« D’amères destinées poursuivent sur les Romains le meurtre d’un frère, depuis le jour où le sang innocent de Rémus a coulé sur la terre pour la malédiction de ses neveux ». Cette phrase d’Horace rappelle à quel point la violence est présente à Rome dès le mythe fondateur de la cité et le meurtre fratricide de Rémus par Romulus. Jean-Noël Robert fait de ce thème de la violence à Rome l’objet d’étude de son dernier ouvrage paru aux éditions Les Belles Lettres, L’Agonie d’une république : La violence à Rome au temps de César. L’auteur, latiniste, historien de Rome et directeur des collections Realia et des Guides Belles Lettres des Civilisations aux éditions Les Belles Lettres, précise que la définition et la conception de la violence a évolué depuis l’époque romaine et qu’aujourd’hui nous ne lui donnons plus le même sens. Ce terme n’a pas toujours été considéré négativement. Ainsi, sous la république romaine, la guerre est vue de manière positive car elle permet la sauvegarde de la cité lorsqu’il s’agit de protéger les citoyens d’un ennemi. Selon l’auteur, les Romains ont également intégré à leur mode de vie certaines violences présentes au quotidien, dans les maisons, les spectacles, les actes religieux, la vie politique, la justice, etc. La violence est par conséquent une des règles de vie à Rome, c’est une norme à partir du moment où elle ne remet pas en question les valeurs de la cité que sont la fides, la pietas, la dignitas, la iusticia ou encore le mos maiorum. Ces vertus de la res publica permettent aux Romains de vivre ensemble et de se conduire en citoyens, c’est-à-dire en individus libres qui ne dépendent de personne, obéissant à la loi et non pas à un tyran ou à un maître. Toutefois, pour les Romains, la violence est la transgression de l’équilibre politique qui remet en cause les droits des citoyens. Cette violence a été exacerbée à différents moments de l’histoire de Rome et particulièrement au cours des deux derniers siècles de la république, des Gracques à Jules César. Dans ce livre, J.-N. Robert se demande quel lien peut être fait entre le développement de la violence et la fin de la république. Il cherche ainsi à savoir si la violence exacerbée échappant au contrôle de l’autorité républicaine est à l’origine de l’effondrement républicain.

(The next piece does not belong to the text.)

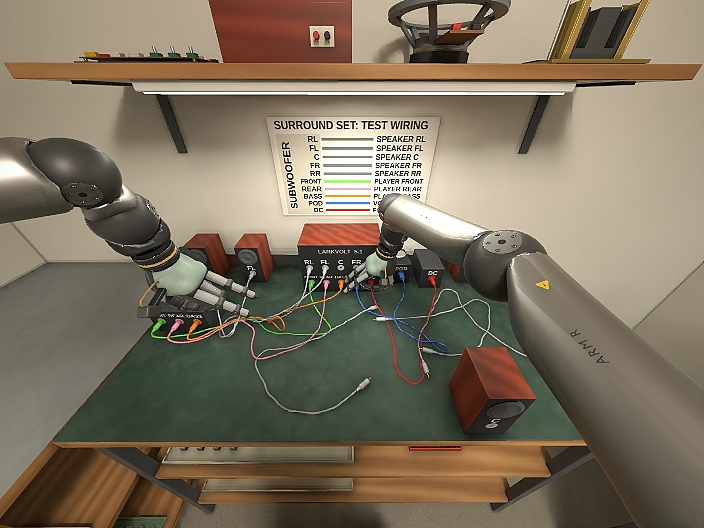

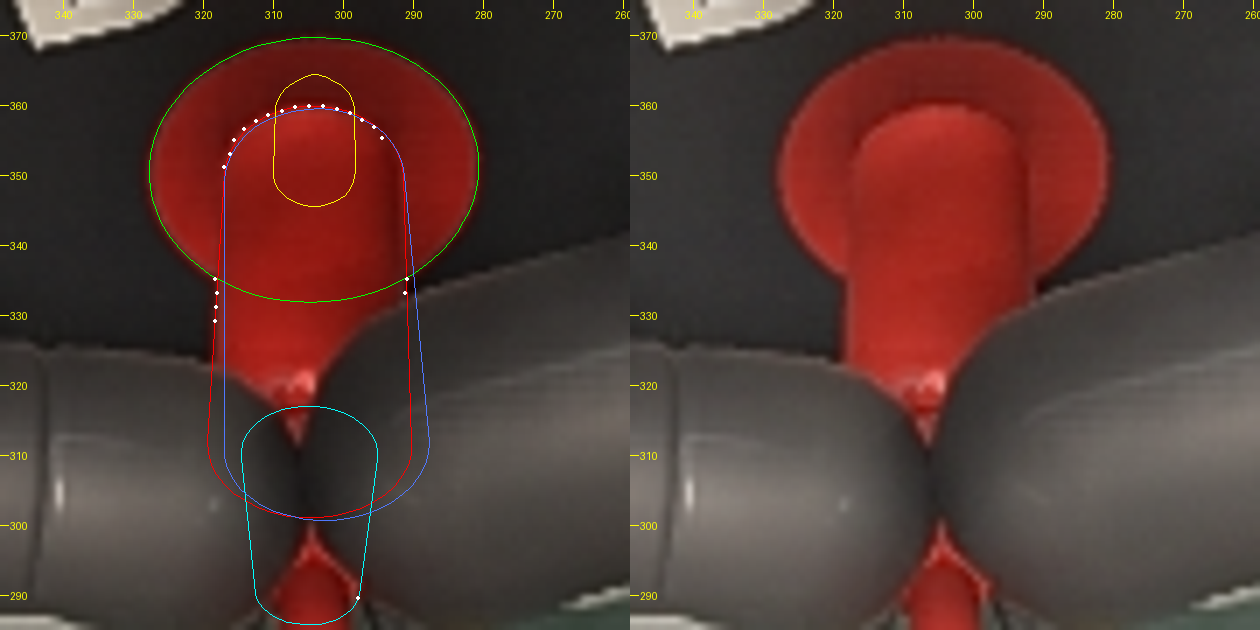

L’organisation de l’ouvrage est tout à fait original, car l’auteur alterne des chapitres d’analyse et des « Relations », c’est-à-dire des reconstitutions qui s’appuient essentiellement sur les textes antiques malgré leurs approximations et leurs erreurs, comme le reconnaît J.-N. Robert. Toutefois, il s’agit non pas de parties romancées mais de récits dans lesquels J.-N. Robert raconte à partir de ce que disent les auteurs. L’auteur justifie ce choix par la volonté de donner du rythme à la lecture et rendre plus vivante la période étudiée, mais aussi pour restituer l’atmosphère de cette violence vécue par les Romains à la fin du premier siècle avant notre ère. Ainsi, après un premier chapitre sur la violence quotidienne dans les rues de Rome et un second intitulé « Le commencement de la fin », il nous narre les fins tragiques des deux Gracques, Tibérius et Caius. Le troisième chapitre s’arrête sur les violences liées aux guerres civiles, à la suite duquel l’auteur à choisi de nous conter la violence des proscriptions à Rome. Enfin, le quatrième et dernier chapitre évoque l’utilisation du peuple lors des guerres civiles. J.-N. Robert termine son ouvrage en incluant successivement quatre narrations ayant pour objet la conjuration de Catalina, le personnage de Publius Clodius Pulcher, la mort de César et enfin une présentation de Marcus Junius Brutus.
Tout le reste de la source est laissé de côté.